La libertad se torea en Las Ventas


Madrid tiene nombre de santo labrador y alma de plaza mayor. En San Isidro, la ciudad se quita el gris de lo administrativo y se pone la peineta de lo eterno. No hay algoritmo que lo entienda, ni trending topic que lo encierre. Es un Madrid de verbena y mantón, de rosquillas tontas, listas y bravas como algunas tertulias. Pero sobre todo, es un Madrid que se llena de toro. Porque el toreo no es un espectáculo: es una forma de mirar la vida sin cobardía, con estética y con tragedia. Un pase natural frente a tanto político de pico y tan poco pecho.
Mientras se cuece el cocido y se tiran los tejos en la Pradera, Las Ventas se convierte en el otro templo de la ciudad. Ahí está la fiesta más larga y más seria del toreo, con una liturgia que ni la Semana Santa. San Isidro no se celebra, se venera. Y en ese ruedo, Madrid se pone de pie, no para protestar, sino para aplaudir un quite, llorar un estoque o gritar un olé que vale más que mil discursos del Congreso.

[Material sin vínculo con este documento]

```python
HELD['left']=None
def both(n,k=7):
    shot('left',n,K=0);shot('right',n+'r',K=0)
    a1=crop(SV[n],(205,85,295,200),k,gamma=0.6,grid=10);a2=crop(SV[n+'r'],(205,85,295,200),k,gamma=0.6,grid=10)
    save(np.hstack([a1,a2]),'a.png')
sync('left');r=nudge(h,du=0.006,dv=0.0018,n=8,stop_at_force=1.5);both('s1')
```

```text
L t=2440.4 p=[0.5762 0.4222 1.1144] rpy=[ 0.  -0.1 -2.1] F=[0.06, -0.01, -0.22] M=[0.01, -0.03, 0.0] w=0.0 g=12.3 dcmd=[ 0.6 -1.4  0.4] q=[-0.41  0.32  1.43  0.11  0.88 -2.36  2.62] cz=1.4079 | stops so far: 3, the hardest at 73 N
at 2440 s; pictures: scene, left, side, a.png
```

La izquierda de sofá y la derecha de ímpetu discuten sobre los toros por razones distintas. Unos los ven como rémora bárbara, los otros como patrimonio para todos. Pero los toros no se entienden desde el Excel ni desde el argumentario: se entienden desde la emoción, porque Madrid no se somete. Lo sabe José Luis Martínez-Almeida, que defiende la tauromaquia con la misma naturalidad con la que recita alineaciones del Atleti. No por provocación, sino porque comprende que la libertad de una ciudad también se mide por lo que permite. Y Madrid permite.

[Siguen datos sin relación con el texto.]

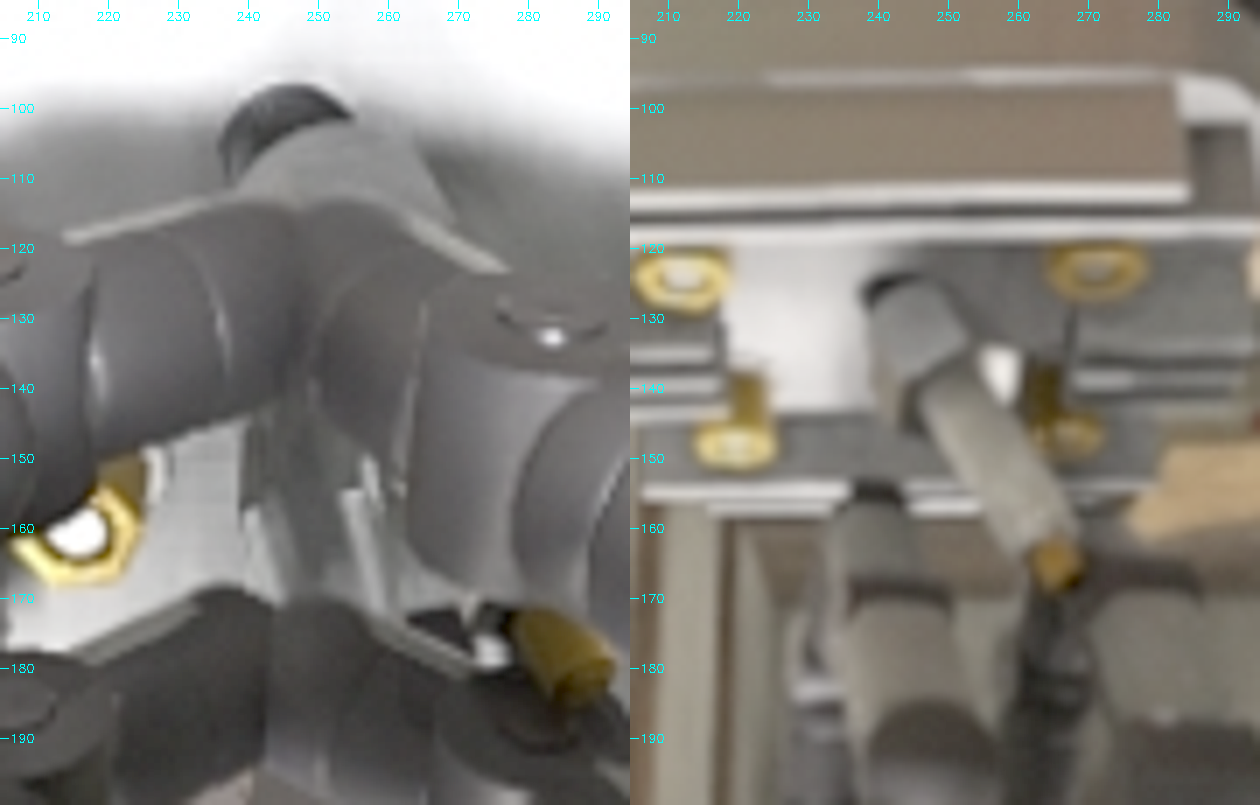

No todos pueden decir lo mismo. Alfonso Guerra renegó de la tauromaquia con la sorna del que ya no sabe dónde está su partido. Pedro Sánchez, más dado al postureo que a la lectura de Lorca, prefiere posar con animales rescatados mientras su gobierno rescata votos con banderas ensangrentadas. Y luego están los modernos de nuevo cuño, como Pablo Iglesias, que llegó al Congreso vestido de símbolo y salió sin faena y sin ella sigue a pesar de regentar un bar pagado a retales; o Yolanda Díaz, que cree que cultura es sólo lo que cabe en una rueda de prensa tras pasar por la peluquería.
Y es que, en tierra de toros, en los carteles de este San Isidro, están los nombres que hacen temblar las taquillas y las taleguillas: Talavante, Roca Rey, Emilio de Justo, Castella. Y uno se acuerda de los otros, de los que ya no están: Manolete con su mirada de mártir, El Cordobés con sus saltos de banderillas, Antoñete —el más gato de todos—, o el llorado José Tomás, que torea tan poco que ya es más mito que hombre.
Pero a los toros los sigue defendiendo Isabel Díaz Ayuso, que no se esconde, porque siempre baja al ruedo, tan libre y tan madrileña como un vermú con pincho de tortilla a las once de la mañana. Ha entendido —como lo entendía Esperanza Aguirre en sus buenos tiempos— que Madrid no sólo se gobierna, se interpreta. Por eso defiende los toros no como una nostalgia, sino como una libertad: la de elegir, la de no pedir perdón por lo que uno es, la de no borrar lo que incomoda a los nuevos censores.
Pero Madrid no se deja peinar ni por los decretos ni por las modas. A Madrid no se la educa, se la vive. Por eso sigue llenando Las Ventas. Por eso el arte de torear sigue ahí, mientras todo lo demás se pone en cuestión. Porque los toros son literatura viva, tragedia griega con acento de Lavapiés.
Madrid no necesita que le digan lo que tiene que sentir. En San Isidro, lo siente todo. Caña en Chamberí, pasodoble en la calle Alcalá, chotis en La Latina y toro en Las Ventas. Que lo entienda quien quiera. Y el que no, que se lo pierda.